Mass. Department Gets $200,000 Grant to Study Gang Activity


By Michael Lafleur, Lowell Sun (Lowell, Mass.)

The Lowell, Mass. Police Department, in conjunction with the Kennedy School of Government at Harvard University, has received a two-year, $200,000 state grant to study gang activity in the city.

The idea, Police Superintendent Edward Davis said yesterday, is to develop strategies to curb gang violence that target seasoned gang members while intervening with the less-hardened teenagers who gravitate toward them.

"It'll help us battle gang violence in the city by developing smarter methods of dealing with it," Davis said. "We need to drill down into the problem to figure out why it's occurring and not just throw money and people at it without any direction."

Davis said Lowell was chosen for the study because of its diverse demographic composition and the fact that Lowell experiences occasional though not sustained flare-ups in gang activity. He will work with professor Anthony Braga of the Kennedy School, who he said has been studying Lowell since the city experienced several gang-related shooting deaths in the summer of 2002.

"He's really been working with us as an unpaid consultant for over a year now," Davis said.

The money, from the state Executive Office of Public Safety, will allow Braga to focus more energy in the city, finding the causes and related factors in local gang violence, Davis said.

Braga could not be reached for comment yesterday.

In one of the first offshoots of Braga's work to date, announced by City Manager John Cox yesterday during a news conference at City Hall on local anti-crime initiatives being launched within the next month, Lowell police will soon begin a crackdown on motor-vehicle violations throughout the city.

There is a connection between gang shootings and armed gang members traveling in cars, police said. So police will dedicate more officers to stopping, and possibly searching, cars whose drivers violate traffic laws.
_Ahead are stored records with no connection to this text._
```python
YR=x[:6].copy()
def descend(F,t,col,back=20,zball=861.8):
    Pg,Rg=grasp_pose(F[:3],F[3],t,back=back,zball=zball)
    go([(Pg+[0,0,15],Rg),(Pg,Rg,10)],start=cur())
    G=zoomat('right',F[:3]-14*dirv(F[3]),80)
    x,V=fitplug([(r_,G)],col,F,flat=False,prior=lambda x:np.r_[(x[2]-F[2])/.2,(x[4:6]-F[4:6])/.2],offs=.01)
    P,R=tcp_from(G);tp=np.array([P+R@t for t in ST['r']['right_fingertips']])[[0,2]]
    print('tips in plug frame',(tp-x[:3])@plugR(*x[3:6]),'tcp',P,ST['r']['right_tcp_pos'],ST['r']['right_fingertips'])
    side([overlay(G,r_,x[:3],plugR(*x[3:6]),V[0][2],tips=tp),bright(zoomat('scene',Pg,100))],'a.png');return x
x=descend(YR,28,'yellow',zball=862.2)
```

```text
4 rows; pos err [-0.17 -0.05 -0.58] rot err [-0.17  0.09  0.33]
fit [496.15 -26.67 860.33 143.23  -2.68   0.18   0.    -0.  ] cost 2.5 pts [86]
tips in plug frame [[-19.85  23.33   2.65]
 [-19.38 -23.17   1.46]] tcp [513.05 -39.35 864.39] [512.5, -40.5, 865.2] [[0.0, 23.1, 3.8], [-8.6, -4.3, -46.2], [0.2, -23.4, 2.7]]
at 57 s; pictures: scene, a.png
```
"You want to make people that would be inclined toward this type of activity be apprehensive about having a weapon in the car," said Lowell police Capt. William Taylor, the department spokesman.

Taylor said police would not focus on race in deciding who to stop during the crackdown but instead will pull over everyone they see engaged in the "negligent operation of a motor vehicle" in certain parts of Lowell.